ただし、ひとつだけ正直にお伝えしておくと、バッテリーの劣化だけは経年による影響が避けられません。発売から8年近く経っているので、購入時期や使い方にもよりますが、1日持たないと感じるようなら交換も視野に入れる必要があります。Appleでのバッテリー交換費用は約15,000〜20,000円ほど。これを高いと見るか、買い替えより安いと見るかは悩ましいところです。
買い替えを考えるならこのモデル
もし「そろそろ買い替えかな」と感じ始めたあなたに、2026年6月時点で選ぶべき後継機をこっそりお伝えします。

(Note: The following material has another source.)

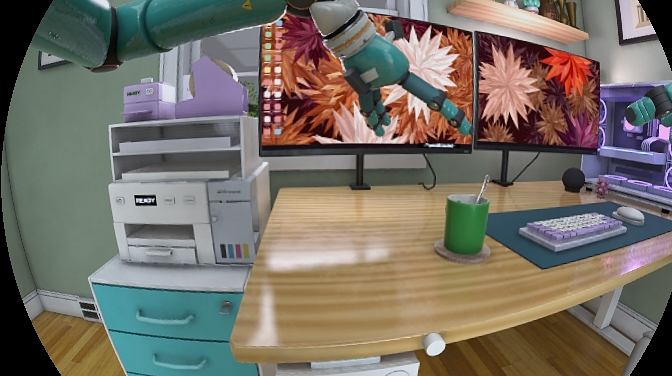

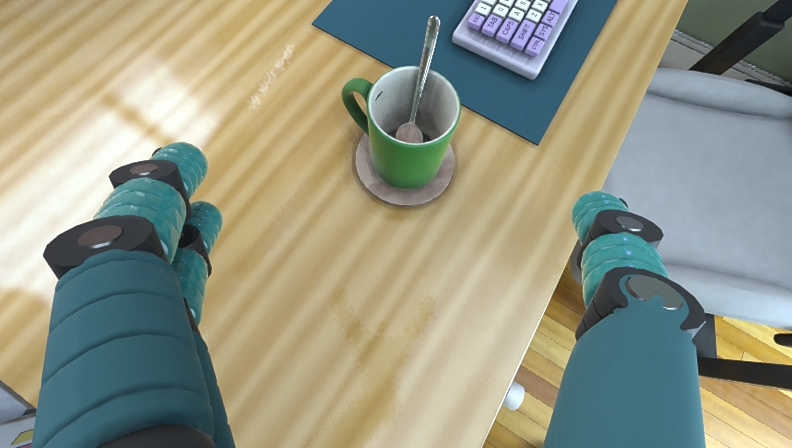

王道はもちろん最新のiPad Pro (M4)です。2024年5月発売のこのモデルは、M4チップの圧倒的な処理性能に加えて、ついに有機ELディスプレイ「Ultra Retina XDRディスプレイ」を搭載。第3世代との差はもはや別次元で、特にクリエイティブワークやAI機能を使い倒したいなら間違いなくこの一択です。
「そこまでの性能はいらない、でも最新チップの安心感は欲しい」という方にはiPad Air (M2)がベストバランス。M2チップ搭載でApple Intelligenceにもフル対応しつつ、価格はProより抑えめ。11インチと13インチの2サイズから選べるようになったのも嬉しい進化です。
「とにかくコスパ重視で、Apple Intelligence対応のタブレットが欲しい」というあなたにはiPad (A16)という選択肢も。第3世代Proからの乗り換えだとディスプレイ品質やスピーカーはダウングレードになりますが、普段使いの動作快適性はむしろ上回るケースもあるでしょう。
どうする?ケース別・買い替え判断フローチャート
最後に、あなたの使い方に合わせた判断の道筋をまとめます。
- SNS・動画視聴・電子書籍がメイン → バッテリーが持つ限り使い続けてOK。iPadOS 18のままでも数年は快適
- イラスト制作や写真加工を楽しむ → 処理性能はまだ戦える。ただしレイヤー多用するProcreateヘビーユーザーはM4の表現力に感動するかも
- 仕事の主力デバイスとして毎日使う → サポートと安定性を重視するなら買い替え推奨。M2以降のモデルなら5年以上安心
- ネットバンキングや証券取引を頻繁にする → 最新OS対応機種への移行が安心。セキュリティリスクはお金に直結するので慎重に
まとめ:iPad Pro 第3世代は「2026年が分かれ道」
結局のところ、iPad Pro第3世代は2026年6月時点で「使い続けること」と「買い替えること」の両方に十分な理由がある、絶妙な立ち位置にいるデバイスです。
性能やディスプレイ品質といった純粋な体験価値で言えば、今なお胸を張って現役と言えます。一方で、OSサポートの節目という観点では、今年が潮時と判断するのも極めて合理的です。
どちらを選ぶにせよ、この一台が築き上げた「ホームボタンのないiPad」の完成形は、タブレットの歴史に残る名機であることに変わりはありません。
あなたのiPad Pro第3世代が、まだしばらく心地よい相棒でいてくれることを願っています。